Бабуля принялась отчаянно выкрикивать:
— Ну и что! Да нам с мужем по семьдесят лет, куда уж нам выбирать да присматриваться к квартирам, нам много ли осталось! Мы должны следовать за сыном, куда его долг ведет, и на нас внук-калека, его не бросишь, он должен вблизи отца-матери быть, да наших руках, на чьих же еще!
Действительно. Художнику даже совестно стало за сомнения. Семьдесят лет! Подозревать такую старушку в мошенничестве!.. Да если вынужден человек на смерть глядя т а к и м способом добывать свой хлеб — врагу не пожелаешь, — каким подлецом немилосердным надо быть, чтоб отказать ей в этом куске! Просящему у тебя дай! — сказано. Вон у нее узелочек какой…
Но поскольку он медлил и заторможенно молчал…
— Да у меня уже два инфаркта было, каково мне пришлось, у меня внука судили — за воровство, каково было мне, в самые голодные годы я на зернышко чужое не позарилась, а тут такое пережить! Как вы думаете? Шапку украл, отдали и шапку, и деньги, но все равно был суд. А у меня инфаркт. Это, вы думаете, как?
Художник измучен был этим поединком, в котором он не имел морального права побеждать. Стыдно, стыдно быть тут победителем. А побежденным этой убогой проклятой старухой — еще стыднее…
Изуверство какое-то.
А если представить, что хоть на полпроцента проклятая не врет.
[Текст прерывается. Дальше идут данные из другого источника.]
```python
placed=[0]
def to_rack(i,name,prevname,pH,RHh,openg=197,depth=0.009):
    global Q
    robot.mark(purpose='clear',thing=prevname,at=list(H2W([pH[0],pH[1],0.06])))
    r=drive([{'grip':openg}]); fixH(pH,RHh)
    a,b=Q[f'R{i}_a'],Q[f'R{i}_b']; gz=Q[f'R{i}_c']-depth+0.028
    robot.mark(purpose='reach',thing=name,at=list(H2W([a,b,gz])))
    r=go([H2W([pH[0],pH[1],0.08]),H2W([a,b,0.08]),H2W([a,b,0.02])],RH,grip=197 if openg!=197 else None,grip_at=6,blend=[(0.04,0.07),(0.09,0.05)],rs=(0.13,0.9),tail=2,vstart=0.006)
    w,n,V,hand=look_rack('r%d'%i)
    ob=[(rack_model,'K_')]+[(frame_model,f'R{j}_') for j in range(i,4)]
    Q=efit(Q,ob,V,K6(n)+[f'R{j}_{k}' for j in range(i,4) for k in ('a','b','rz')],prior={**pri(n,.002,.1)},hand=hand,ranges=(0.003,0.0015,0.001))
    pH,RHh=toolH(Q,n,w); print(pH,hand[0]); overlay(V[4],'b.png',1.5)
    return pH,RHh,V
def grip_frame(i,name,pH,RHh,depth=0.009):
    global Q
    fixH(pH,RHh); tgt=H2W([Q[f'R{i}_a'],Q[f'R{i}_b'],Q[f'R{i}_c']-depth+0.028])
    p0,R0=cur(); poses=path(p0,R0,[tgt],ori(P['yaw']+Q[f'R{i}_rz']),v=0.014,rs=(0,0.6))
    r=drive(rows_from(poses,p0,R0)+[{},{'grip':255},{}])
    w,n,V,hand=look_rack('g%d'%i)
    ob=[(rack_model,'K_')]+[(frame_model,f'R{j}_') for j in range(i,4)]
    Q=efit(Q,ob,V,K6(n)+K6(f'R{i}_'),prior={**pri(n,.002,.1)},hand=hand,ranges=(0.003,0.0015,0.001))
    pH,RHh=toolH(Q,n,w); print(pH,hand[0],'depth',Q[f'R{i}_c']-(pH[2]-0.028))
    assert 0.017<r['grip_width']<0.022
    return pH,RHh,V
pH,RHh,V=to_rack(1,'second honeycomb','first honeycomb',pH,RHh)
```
Если допустить, что она действительно… и подвергает его проверке на вшивость, испытывает его душевные качества, достоин ли он московской квартиры площадью 73 метра (примем, что бывают и такие площади) с машиной за четыре тысячи, гаражом в пятистах метрах от дома и дачей в десяти километрах с горячей водой и газовым отоплением. Уж обладатель всех этих сказочных благ должен их заслужить душевными качествами, или как вы считаете? А? Не мелочным оказаться, не подозрительным, не богохульником, не жмотом.